I enjoyed Fuel Pizza the one time I felt bad enough about myself to order it; it tasted how I needed it to taste, and it made me feel less pathetic.
But the food here at The Good Wurst Company feels three-dimensional and lived-in comparatively – junk food that’s like for like, yes, but the epic historical novel version instead of the slender Cliff’s Notes summary.

Just like the pork schnitzel sandwich, the menu’s magnum opus.
It’s a stacked beast of a sandwich, layered with sautéed red cabbage, mushroom gravy, smashed fries, Dijon mustard and pickles.
To hear Lincoln tell it, the pork schnitzel sandwich is his version of Before Sunrise, each ingredient a reference to a time and a place, an experience abroad, or perhaps a secret love affair that he’ll take to the grave.
Those are the stories I love, you see. More than the likes and sycophancy, or the listicles to grow my personal brand.
It took the food at The Good Wurst Company to pull me out of a dark winter, social media-addled funk to tell me something I knew all along.
But make no mistake.
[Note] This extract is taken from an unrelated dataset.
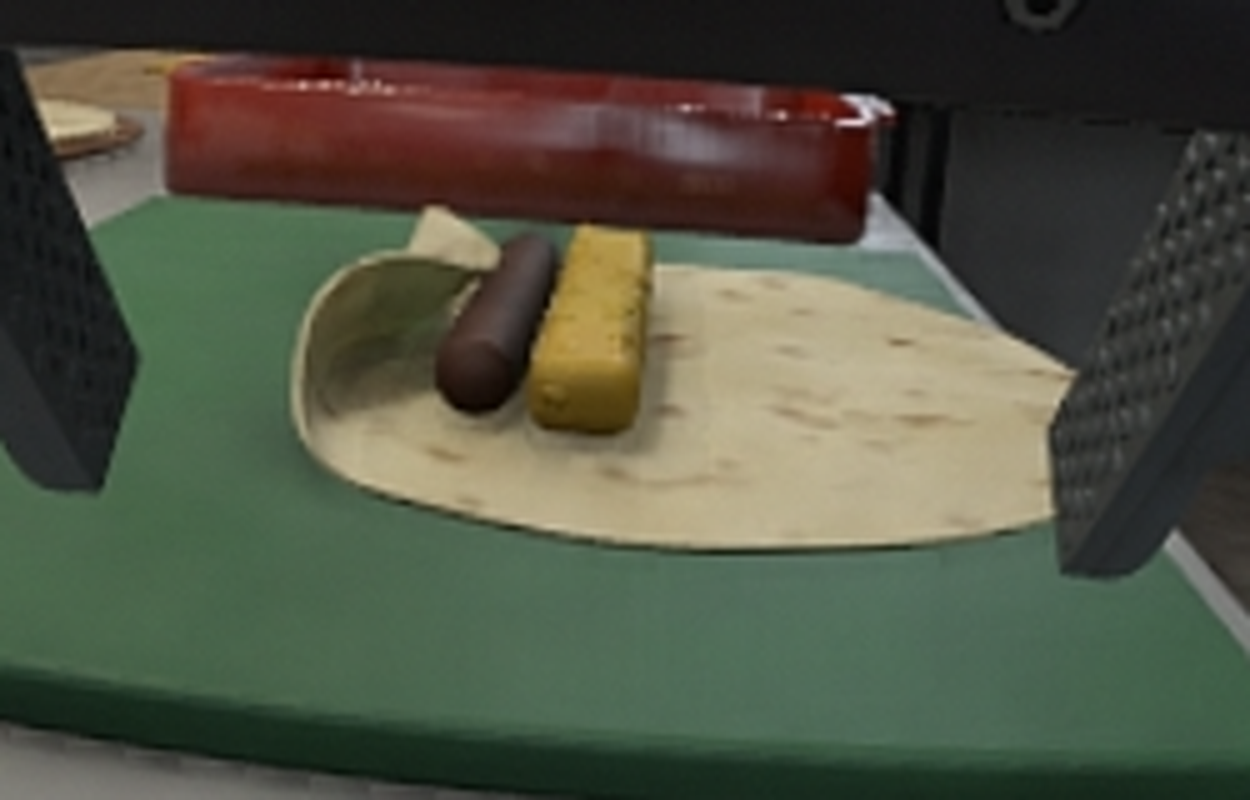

Even as I sit here in between bites of a pastrami, egg-and-cheese breakfast bagel sandwich (the bagels here are Montreal-style, blended with sugar, and marvelous), I still sharpen my shivs.
A CNN news alert pops up on my phone, with Twitter and Instagram notifications to boot. “With the Omicron variant still gripping the US…,” it begins, and all I really want to do is scream at someone to fuck off, wear a mask, and go choke on a knockwurst.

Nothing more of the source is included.